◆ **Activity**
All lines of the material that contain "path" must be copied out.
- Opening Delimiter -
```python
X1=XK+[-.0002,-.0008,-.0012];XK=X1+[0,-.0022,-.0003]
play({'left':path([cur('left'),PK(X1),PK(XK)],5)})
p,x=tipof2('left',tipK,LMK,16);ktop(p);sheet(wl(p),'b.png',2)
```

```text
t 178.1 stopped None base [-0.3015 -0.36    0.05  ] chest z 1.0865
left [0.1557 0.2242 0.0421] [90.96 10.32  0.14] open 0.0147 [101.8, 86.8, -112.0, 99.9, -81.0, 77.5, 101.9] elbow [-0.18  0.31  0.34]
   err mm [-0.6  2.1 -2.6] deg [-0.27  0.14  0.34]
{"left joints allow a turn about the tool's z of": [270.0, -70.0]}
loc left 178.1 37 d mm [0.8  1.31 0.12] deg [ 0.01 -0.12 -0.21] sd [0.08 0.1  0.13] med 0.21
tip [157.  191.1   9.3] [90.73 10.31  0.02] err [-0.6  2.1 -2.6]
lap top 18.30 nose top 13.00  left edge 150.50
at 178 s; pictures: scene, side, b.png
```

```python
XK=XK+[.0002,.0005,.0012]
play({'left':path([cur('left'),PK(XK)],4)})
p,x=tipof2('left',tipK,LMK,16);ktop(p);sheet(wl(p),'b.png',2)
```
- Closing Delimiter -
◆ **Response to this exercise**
play({'left':path([cur('left'),PK(X1),PK(XK)],5)})
play({'left':path([cur('left'),PK(XK)],4)})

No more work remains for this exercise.